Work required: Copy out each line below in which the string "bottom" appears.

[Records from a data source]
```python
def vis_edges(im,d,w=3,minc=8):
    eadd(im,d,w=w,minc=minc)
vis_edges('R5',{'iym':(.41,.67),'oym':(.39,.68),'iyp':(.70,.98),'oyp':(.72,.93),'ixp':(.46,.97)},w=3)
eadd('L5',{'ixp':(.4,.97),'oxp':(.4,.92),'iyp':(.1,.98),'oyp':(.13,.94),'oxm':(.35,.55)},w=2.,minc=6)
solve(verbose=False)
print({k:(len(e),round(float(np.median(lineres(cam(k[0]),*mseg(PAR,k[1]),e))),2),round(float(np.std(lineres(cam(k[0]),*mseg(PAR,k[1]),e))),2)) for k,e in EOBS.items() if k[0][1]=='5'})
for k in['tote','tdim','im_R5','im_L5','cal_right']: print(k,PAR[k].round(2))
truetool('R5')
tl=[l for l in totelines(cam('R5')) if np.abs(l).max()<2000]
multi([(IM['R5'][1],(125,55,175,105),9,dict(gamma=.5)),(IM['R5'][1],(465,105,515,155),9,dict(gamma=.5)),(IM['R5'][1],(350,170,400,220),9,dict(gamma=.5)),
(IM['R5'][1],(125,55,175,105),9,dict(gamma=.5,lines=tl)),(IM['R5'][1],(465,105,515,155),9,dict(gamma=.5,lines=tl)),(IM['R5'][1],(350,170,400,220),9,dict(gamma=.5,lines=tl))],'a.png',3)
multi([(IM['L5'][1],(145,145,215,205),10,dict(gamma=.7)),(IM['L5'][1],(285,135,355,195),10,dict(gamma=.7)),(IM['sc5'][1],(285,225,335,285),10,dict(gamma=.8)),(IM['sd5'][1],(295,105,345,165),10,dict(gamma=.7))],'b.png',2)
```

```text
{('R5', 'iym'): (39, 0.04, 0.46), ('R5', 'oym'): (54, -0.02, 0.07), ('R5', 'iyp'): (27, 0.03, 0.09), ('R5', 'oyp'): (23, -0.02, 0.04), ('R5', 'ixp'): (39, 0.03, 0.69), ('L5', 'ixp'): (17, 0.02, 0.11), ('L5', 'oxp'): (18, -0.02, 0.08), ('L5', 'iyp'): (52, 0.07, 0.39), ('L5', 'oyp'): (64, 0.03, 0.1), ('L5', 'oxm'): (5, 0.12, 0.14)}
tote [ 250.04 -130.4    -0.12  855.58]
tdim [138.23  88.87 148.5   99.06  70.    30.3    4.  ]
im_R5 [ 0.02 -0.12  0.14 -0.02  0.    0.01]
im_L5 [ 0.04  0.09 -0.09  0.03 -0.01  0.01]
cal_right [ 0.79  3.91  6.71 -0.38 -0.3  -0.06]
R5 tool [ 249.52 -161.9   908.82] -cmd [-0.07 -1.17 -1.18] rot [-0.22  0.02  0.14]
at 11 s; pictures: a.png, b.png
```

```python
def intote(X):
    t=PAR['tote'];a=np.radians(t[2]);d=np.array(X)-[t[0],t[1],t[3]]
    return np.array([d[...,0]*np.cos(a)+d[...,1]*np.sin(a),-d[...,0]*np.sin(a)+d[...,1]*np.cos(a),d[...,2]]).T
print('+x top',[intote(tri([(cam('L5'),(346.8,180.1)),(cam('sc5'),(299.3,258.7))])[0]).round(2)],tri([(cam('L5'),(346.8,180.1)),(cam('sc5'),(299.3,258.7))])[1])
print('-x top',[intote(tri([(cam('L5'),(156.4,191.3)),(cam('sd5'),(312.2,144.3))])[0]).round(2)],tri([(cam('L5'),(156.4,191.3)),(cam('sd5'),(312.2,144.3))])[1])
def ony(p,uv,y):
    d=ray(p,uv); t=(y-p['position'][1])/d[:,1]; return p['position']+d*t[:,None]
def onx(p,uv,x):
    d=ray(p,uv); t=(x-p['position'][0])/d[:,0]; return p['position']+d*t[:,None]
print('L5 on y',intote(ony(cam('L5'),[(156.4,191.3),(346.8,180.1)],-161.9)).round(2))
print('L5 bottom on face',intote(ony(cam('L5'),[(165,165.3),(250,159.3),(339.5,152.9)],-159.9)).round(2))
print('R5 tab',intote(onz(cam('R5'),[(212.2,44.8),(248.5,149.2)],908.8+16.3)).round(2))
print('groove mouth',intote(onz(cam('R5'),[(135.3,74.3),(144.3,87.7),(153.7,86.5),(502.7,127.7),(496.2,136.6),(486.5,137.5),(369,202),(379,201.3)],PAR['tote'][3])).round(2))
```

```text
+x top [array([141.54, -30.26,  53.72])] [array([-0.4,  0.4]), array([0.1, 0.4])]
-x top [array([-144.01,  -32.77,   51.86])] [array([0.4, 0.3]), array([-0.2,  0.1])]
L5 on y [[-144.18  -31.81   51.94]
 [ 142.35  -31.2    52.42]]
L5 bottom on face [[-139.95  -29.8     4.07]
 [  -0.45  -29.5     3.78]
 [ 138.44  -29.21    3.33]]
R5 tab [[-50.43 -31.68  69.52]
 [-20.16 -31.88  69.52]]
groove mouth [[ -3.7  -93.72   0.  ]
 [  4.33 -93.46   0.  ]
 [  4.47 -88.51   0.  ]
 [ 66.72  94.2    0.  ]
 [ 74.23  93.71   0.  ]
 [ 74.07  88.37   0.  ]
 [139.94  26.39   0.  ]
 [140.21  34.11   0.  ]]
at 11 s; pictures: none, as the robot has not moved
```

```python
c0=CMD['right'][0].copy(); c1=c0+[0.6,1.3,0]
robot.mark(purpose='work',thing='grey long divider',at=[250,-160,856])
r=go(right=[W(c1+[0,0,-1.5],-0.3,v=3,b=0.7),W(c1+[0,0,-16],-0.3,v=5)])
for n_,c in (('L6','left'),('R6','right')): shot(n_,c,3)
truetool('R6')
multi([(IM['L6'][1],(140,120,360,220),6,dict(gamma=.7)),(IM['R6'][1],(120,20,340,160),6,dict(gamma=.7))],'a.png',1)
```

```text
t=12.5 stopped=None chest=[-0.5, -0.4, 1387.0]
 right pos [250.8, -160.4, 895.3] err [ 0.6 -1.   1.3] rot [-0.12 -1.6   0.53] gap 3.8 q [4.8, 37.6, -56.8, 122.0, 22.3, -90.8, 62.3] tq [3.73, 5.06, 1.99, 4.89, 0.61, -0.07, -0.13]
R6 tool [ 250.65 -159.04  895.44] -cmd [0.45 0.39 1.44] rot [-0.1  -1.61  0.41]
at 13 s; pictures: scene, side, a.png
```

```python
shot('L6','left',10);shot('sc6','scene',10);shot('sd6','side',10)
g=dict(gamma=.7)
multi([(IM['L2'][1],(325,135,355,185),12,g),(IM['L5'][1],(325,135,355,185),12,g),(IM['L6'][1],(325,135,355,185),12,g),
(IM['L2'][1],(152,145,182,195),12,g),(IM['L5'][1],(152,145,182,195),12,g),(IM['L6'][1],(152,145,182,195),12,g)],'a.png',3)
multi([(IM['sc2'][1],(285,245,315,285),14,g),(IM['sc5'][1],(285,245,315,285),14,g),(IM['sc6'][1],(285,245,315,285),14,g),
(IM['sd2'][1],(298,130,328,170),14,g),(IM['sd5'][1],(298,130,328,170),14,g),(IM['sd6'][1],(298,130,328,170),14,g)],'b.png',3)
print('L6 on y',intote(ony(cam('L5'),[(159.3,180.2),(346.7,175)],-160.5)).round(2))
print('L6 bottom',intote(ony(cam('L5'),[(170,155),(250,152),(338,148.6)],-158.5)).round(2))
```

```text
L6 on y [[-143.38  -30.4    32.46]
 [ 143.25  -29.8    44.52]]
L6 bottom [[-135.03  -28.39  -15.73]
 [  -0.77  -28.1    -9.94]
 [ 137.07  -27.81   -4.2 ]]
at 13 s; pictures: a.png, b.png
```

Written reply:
print('L5 bottom on face',intote(ony(cam('L5'),[(165,165.3),(250,159.3),(339.5,152.9)],-159.9)).round(2))
L5 bottom on face [[-139.95  -29.8     4.07]
print('L6 bottom',intote(ony(cam('L5'),[(170,155),(250,152),(338,148.6)],-158.5)).round(2))
L6 bottom [[-135.03  -28.39  -15.73]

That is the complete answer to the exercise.